With that grim news in place, Gerber said optimism, something Amish Country exudes, has people ramping up for a comeback story. She said the chamber has been inundated with calls from people who are longing to get to Holmes County for a respite, seeking a bit of relaxation from the stress of dealing with isolation and lockdown.

“People in and out of state are calling to get more information on what is open and when they can come. For the most part, everything is now back to open, with Berlin and Millersburg, the two main hubs of Holmes County’s tourism, seeing a huge rebound already.

“We’re receiving calls from the neighboring counties and calls from Arizona from people who say they are coming,” Gerber said. “As destinations go, we are going to bounce back quickly. I really think we will be one of the first places to bounce back because people see our area as being safe and clean.”

Gerber said after previous troubling times like the recession, 9/11 and other downturns in the economy, Amish Country has quickly rebounded as one of the finest drive-to destinations.

“People like the traditions here. They feel safer, and they feel comfortable here,” Gerber said.

Oddly the one question that would seem pertinent is not one being asked, that being how many cases of COVID-19 have been reported in the area.

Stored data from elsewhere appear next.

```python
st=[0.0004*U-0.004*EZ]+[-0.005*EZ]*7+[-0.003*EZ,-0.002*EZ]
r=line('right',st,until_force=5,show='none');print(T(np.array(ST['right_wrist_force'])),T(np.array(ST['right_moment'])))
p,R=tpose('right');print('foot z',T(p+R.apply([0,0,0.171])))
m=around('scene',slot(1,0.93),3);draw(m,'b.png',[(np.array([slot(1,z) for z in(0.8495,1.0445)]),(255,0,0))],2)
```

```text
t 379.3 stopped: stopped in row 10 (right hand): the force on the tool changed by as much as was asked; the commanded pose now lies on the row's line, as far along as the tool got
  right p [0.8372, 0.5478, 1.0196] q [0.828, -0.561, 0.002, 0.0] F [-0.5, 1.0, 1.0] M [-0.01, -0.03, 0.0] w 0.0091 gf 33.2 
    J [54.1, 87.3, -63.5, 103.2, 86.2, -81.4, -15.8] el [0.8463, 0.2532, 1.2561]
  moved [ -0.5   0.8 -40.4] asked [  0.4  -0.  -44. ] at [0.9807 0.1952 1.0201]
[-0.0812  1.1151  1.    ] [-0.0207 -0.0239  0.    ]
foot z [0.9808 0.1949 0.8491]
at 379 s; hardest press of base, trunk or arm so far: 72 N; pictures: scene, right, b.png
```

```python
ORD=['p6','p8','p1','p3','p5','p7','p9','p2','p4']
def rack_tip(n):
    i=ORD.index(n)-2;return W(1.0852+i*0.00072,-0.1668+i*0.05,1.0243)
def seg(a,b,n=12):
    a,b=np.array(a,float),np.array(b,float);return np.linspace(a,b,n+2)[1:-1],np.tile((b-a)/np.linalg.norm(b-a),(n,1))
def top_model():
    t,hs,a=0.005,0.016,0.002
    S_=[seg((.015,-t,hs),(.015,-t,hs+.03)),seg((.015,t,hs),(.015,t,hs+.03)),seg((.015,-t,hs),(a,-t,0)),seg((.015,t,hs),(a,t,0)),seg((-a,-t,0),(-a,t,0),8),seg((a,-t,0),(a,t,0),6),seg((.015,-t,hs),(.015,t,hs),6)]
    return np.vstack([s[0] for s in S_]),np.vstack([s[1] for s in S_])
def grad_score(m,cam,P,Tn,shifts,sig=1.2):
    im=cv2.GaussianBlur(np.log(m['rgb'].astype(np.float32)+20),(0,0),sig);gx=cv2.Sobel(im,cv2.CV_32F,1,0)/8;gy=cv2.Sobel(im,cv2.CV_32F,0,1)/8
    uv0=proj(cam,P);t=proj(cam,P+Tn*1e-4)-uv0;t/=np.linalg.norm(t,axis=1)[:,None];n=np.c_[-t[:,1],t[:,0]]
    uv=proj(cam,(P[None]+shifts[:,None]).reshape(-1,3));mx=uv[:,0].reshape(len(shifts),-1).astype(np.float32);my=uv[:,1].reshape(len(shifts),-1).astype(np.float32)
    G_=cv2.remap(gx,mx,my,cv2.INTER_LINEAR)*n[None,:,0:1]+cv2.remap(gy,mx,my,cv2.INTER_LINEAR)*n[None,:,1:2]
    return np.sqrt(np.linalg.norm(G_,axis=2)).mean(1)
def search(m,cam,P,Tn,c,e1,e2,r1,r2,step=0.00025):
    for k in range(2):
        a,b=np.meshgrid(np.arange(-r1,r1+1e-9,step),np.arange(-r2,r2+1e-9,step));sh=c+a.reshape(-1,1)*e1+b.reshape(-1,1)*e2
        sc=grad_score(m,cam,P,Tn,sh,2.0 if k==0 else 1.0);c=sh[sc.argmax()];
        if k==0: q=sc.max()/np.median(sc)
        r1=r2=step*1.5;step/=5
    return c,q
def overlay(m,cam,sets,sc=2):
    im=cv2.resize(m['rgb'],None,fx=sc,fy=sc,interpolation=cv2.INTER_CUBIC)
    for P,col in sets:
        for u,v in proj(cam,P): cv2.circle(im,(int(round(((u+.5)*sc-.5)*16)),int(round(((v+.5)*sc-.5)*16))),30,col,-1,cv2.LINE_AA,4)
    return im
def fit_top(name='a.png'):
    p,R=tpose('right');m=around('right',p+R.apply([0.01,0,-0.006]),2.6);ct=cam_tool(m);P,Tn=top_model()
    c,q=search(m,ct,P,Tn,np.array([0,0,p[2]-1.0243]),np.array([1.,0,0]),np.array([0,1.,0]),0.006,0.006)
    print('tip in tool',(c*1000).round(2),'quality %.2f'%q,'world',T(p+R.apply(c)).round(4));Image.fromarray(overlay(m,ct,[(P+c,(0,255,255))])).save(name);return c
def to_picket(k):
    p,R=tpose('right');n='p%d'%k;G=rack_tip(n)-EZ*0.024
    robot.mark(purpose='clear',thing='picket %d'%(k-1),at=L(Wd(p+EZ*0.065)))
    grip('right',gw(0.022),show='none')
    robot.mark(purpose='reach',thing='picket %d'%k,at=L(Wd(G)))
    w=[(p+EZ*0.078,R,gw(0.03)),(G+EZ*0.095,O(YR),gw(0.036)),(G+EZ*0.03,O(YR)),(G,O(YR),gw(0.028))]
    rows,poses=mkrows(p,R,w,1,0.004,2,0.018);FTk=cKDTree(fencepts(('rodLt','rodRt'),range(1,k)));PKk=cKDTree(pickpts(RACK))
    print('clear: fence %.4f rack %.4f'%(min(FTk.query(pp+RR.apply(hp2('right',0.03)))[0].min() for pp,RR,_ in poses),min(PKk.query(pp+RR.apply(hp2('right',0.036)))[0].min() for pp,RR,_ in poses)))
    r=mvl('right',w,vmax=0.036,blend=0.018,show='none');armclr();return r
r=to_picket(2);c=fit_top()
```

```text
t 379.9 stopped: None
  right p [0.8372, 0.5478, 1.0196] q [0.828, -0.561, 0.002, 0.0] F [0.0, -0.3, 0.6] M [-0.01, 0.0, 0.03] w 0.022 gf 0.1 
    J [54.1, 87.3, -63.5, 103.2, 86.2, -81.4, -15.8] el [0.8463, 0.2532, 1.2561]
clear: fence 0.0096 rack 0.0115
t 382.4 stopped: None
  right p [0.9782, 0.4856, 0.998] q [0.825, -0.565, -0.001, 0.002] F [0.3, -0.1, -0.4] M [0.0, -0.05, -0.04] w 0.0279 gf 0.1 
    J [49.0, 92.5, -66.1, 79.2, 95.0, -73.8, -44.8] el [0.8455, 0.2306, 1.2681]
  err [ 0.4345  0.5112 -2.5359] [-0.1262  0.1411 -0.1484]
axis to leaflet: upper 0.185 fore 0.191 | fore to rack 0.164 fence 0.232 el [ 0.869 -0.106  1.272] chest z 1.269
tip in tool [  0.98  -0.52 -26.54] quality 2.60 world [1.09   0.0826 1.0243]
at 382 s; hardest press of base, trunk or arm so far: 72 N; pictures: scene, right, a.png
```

Gerber said the county is taking great precautions and telling visitors to remain vigilant in their travels and visitations. She said the chamber continues to encourage people to wear masks whenever possible, practice safe distancing and be smart about their visit.

The chamber is even offering free curbside information packet pickup to visitors, and the chamber office has been altered to become more accessible from a safety standpoint.

Berlin and Millersburg are both keeping public restrooms open and are cleaning them on a frequent schedule. Berlin added extra picnic tables for people to dine outside.

“We just have to pick ourselves up and move on, which is something this area is really good at,” Gerber said.

Gerber went on to say area furniture makers have been working and are now very well-stocked, meaning visitors could find some great deals and plenty of selection.